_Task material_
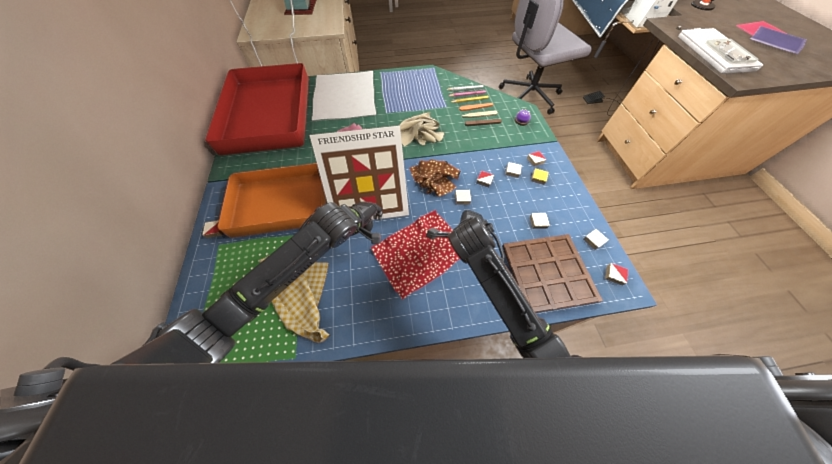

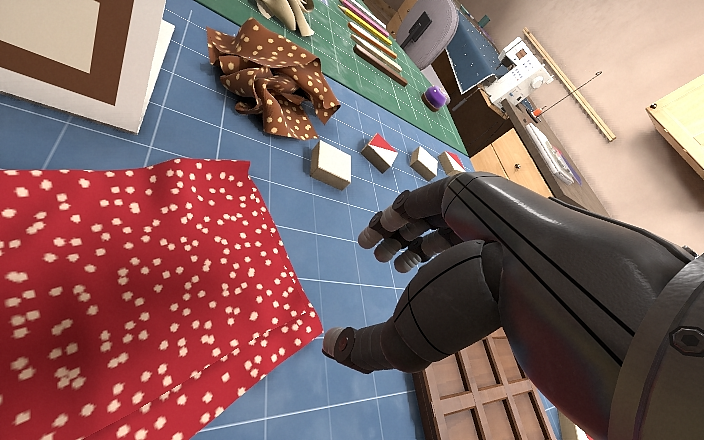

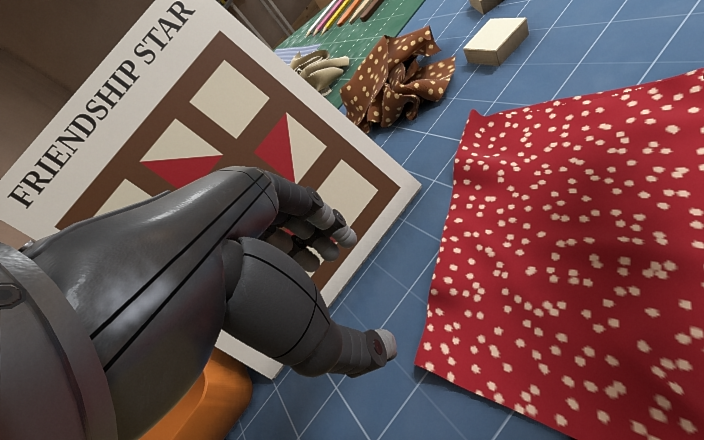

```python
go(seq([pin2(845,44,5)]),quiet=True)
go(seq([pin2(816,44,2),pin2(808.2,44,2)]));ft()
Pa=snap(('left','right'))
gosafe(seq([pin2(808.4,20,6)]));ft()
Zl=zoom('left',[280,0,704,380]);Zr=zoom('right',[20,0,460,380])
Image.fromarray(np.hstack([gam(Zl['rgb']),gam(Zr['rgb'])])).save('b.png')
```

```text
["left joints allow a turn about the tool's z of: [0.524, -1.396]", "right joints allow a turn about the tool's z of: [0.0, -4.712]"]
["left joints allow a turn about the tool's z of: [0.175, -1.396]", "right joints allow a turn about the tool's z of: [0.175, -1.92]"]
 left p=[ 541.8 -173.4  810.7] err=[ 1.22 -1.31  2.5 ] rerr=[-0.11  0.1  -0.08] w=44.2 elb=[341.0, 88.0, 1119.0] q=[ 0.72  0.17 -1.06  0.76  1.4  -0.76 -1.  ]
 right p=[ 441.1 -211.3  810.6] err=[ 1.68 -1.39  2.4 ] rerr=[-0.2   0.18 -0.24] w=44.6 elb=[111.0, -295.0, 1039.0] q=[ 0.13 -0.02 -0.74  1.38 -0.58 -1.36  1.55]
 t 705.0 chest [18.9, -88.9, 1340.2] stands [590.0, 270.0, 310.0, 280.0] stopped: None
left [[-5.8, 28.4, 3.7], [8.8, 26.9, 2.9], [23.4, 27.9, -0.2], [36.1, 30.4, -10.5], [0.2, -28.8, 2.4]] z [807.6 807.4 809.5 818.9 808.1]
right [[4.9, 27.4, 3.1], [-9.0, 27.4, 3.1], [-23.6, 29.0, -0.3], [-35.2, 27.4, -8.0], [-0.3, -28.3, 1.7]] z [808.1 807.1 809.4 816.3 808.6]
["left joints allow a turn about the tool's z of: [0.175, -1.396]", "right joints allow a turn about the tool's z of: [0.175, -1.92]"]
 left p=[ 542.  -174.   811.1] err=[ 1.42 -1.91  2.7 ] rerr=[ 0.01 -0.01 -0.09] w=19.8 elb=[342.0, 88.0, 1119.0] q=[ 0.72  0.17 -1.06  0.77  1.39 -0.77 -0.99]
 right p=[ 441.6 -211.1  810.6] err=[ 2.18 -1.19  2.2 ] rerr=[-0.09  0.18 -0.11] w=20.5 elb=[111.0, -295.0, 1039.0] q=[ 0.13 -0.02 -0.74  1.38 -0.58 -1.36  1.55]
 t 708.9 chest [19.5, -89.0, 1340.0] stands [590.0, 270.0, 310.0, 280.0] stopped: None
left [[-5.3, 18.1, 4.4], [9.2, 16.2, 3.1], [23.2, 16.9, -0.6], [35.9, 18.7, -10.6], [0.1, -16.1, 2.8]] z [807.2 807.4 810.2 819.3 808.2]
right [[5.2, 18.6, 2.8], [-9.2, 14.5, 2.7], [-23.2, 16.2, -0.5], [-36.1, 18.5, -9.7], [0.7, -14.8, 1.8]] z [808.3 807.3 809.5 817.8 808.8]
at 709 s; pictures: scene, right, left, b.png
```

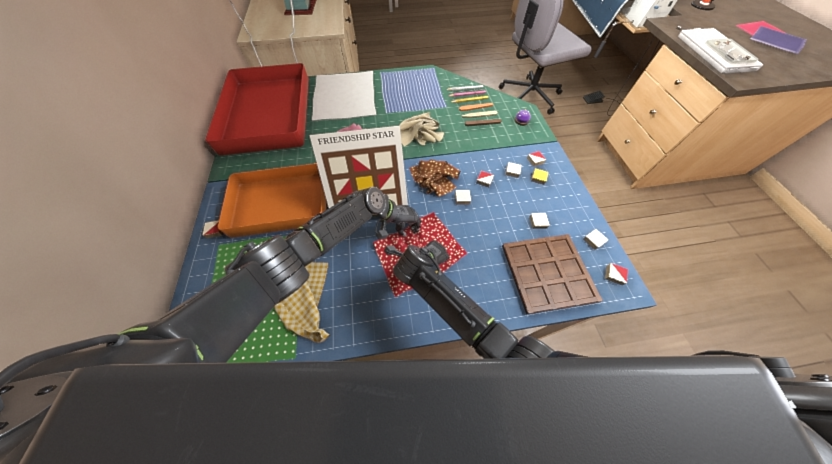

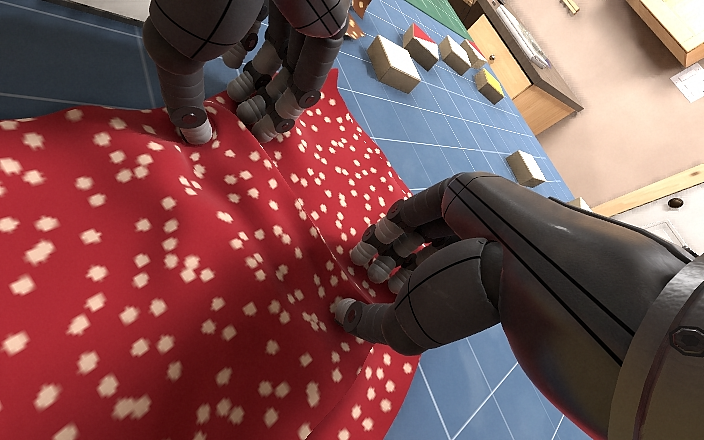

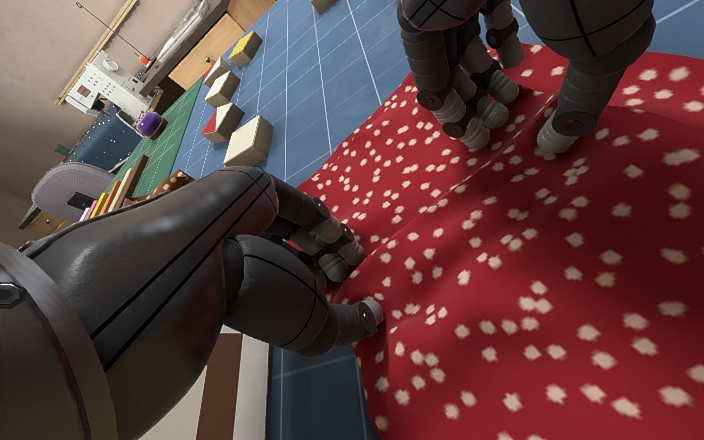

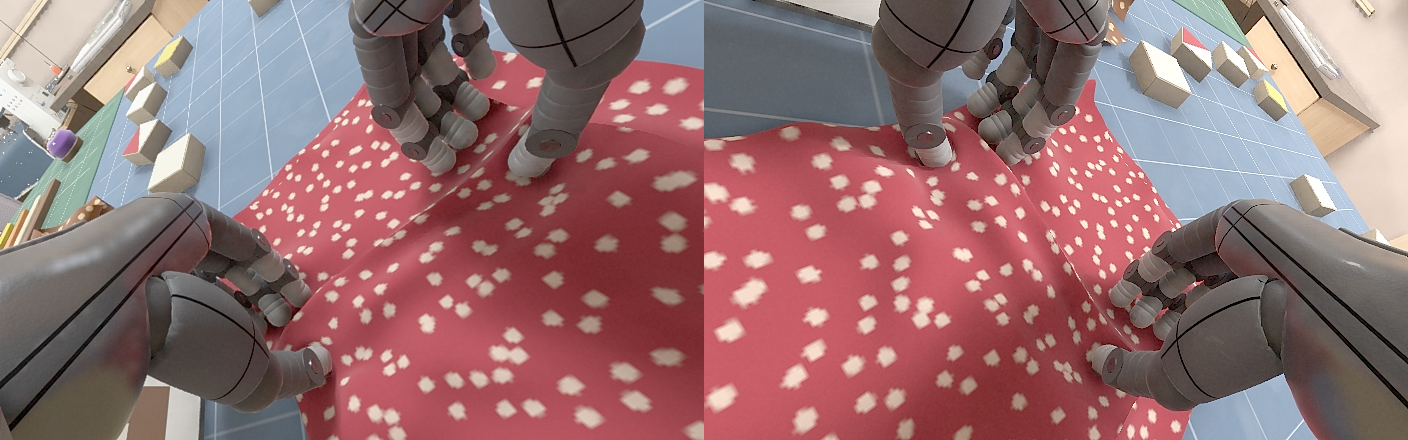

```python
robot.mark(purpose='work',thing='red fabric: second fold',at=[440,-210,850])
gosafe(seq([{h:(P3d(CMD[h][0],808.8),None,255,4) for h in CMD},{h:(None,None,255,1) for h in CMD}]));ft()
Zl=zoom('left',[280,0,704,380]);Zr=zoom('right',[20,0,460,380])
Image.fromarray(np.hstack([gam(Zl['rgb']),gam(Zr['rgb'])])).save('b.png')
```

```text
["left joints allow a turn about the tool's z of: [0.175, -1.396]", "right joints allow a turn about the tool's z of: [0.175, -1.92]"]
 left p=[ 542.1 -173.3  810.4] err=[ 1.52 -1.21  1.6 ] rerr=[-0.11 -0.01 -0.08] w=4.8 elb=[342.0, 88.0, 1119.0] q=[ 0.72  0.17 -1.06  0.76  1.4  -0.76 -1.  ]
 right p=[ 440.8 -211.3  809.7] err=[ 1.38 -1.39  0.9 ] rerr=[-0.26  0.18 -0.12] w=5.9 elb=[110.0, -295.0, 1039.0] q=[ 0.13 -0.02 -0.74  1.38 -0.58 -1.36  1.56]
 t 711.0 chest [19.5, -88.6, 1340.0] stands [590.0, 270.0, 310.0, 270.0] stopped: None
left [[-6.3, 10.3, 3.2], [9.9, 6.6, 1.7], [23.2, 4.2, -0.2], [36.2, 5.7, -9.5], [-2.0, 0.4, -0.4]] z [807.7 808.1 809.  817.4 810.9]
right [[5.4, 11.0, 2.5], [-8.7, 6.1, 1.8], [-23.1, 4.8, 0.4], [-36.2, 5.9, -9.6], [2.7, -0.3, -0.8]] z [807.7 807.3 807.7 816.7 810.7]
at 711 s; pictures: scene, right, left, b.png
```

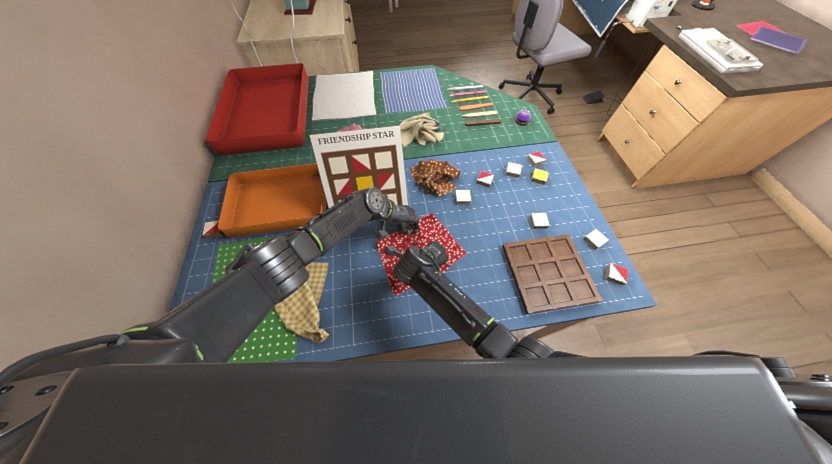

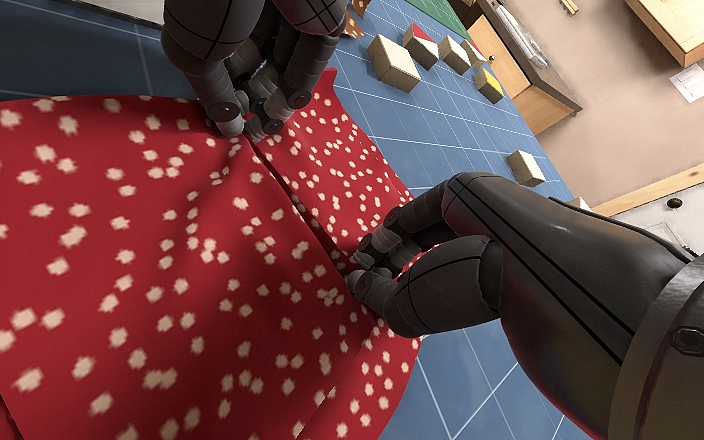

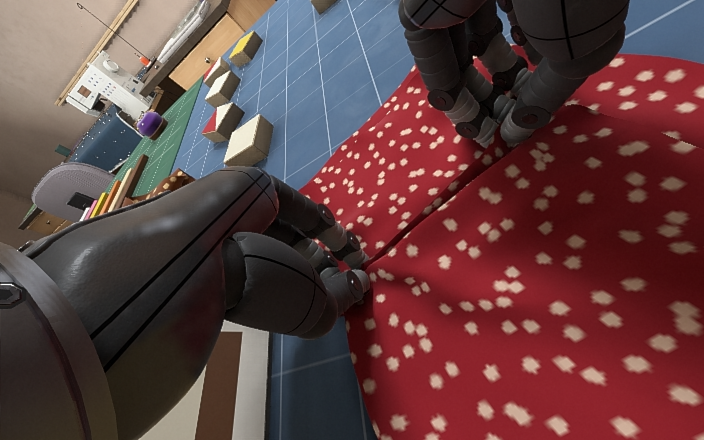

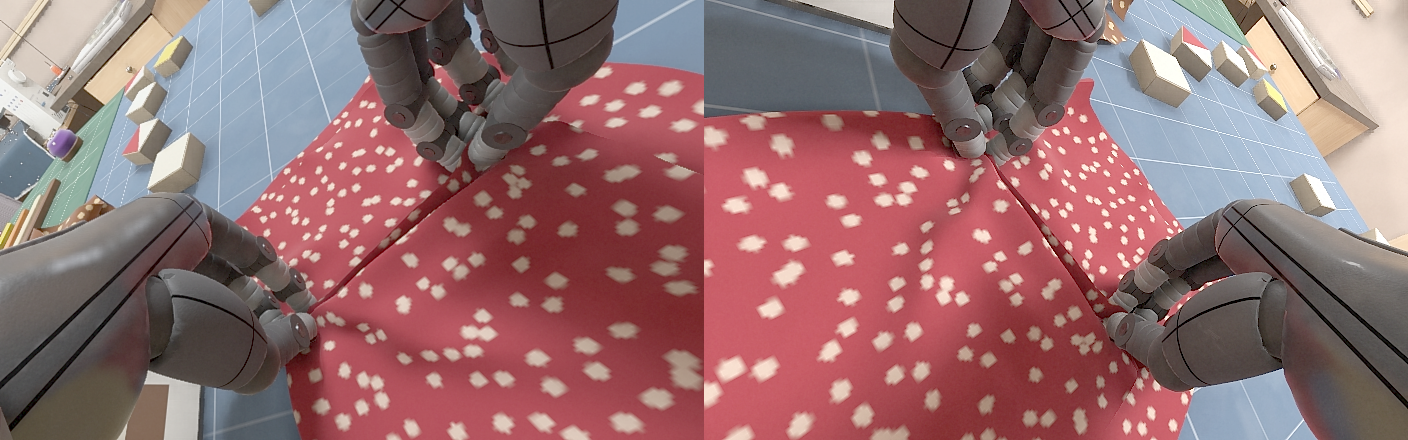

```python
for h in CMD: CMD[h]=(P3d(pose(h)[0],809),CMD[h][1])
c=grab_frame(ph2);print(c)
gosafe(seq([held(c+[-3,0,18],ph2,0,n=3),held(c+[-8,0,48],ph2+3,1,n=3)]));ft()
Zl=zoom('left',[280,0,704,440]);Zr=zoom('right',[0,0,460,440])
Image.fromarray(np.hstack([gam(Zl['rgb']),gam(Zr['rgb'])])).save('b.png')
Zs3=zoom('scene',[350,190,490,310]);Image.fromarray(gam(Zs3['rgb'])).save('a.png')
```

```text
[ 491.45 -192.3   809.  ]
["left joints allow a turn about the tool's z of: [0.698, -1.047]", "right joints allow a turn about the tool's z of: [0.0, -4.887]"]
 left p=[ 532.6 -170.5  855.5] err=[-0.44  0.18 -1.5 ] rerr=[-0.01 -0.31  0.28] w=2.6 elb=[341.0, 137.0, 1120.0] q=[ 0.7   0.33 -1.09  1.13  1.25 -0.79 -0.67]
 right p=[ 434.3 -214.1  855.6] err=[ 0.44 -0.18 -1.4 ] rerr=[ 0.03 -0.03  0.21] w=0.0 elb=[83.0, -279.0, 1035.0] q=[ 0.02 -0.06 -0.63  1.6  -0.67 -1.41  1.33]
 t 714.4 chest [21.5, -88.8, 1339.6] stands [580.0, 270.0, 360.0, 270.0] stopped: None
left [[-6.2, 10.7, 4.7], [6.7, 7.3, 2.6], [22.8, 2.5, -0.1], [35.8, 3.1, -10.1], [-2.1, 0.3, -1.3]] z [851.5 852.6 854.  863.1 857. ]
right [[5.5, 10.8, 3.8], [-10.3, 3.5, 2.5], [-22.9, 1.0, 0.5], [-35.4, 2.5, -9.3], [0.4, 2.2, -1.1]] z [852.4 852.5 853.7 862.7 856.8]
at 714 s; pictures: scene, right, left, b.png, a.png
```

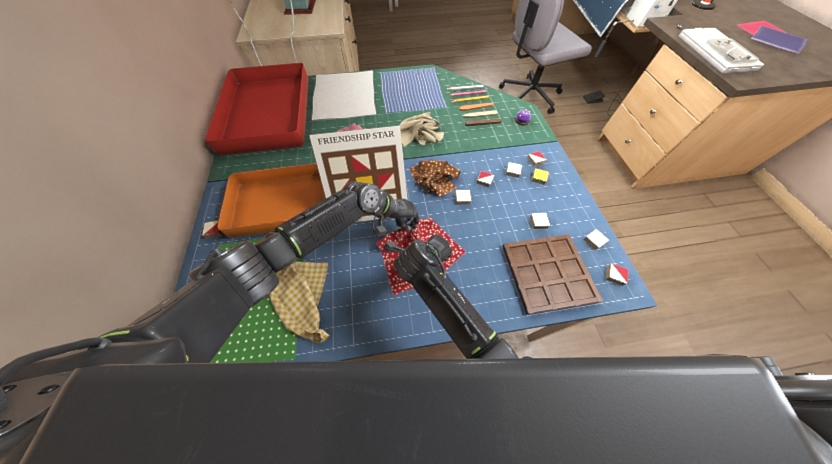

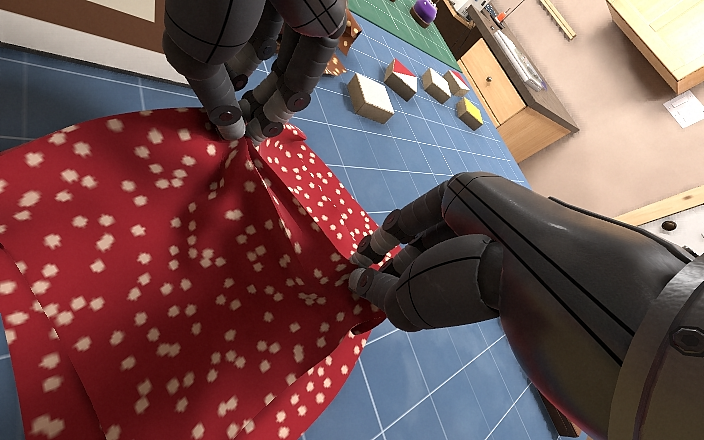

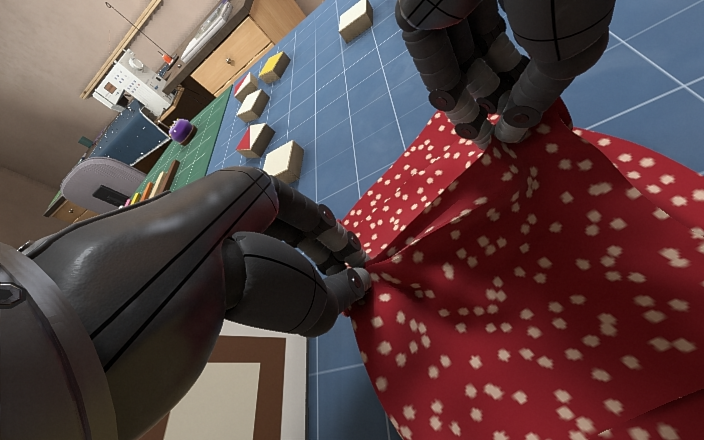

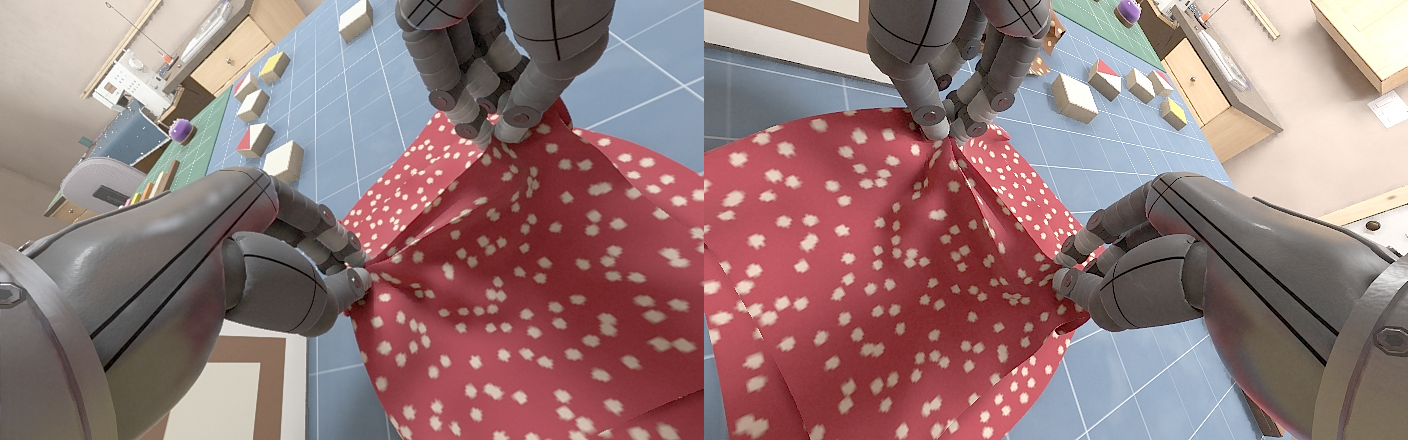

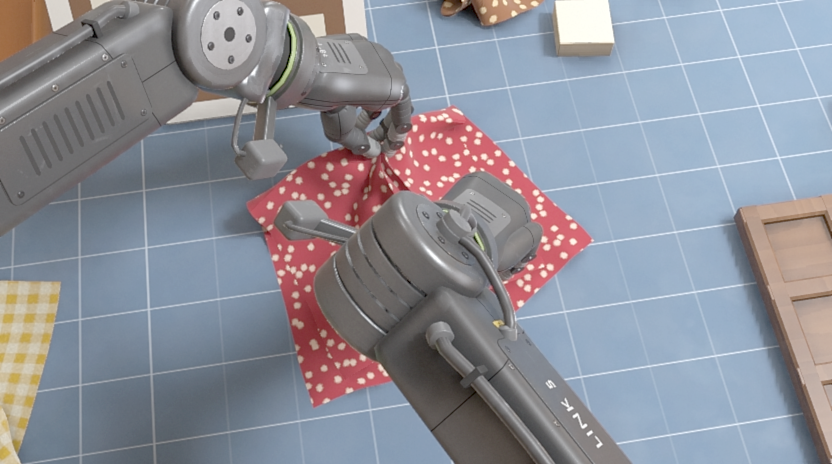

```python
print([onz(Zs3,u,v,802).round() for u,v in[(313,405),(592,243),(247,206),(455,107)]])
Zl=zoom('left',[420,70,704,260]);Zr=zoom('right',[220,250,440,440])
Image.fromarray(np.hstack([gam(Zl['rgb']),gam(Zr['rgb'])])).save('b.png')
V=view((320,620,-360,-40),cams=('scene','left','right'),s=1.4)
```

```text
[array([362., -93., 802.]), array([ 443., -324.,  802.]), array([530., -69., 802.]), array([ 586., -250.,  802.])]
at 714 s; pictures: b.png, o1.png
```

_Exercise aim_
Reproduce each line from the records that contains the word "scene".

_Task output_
at 709 s; pictures: scene, right, left, b.png
at 711 s; pictures: scene, right, left, b.png
Zs3=zoom('scene',[350,190,490,310]);Image.fromarray(gam(Zs3['rgb'])).save('a.png')
at 714 s; pictures: scene, right, left, b.png, a.png
V=view((320,620,-360,-40),cams=('scene','left','right'),s=1.4)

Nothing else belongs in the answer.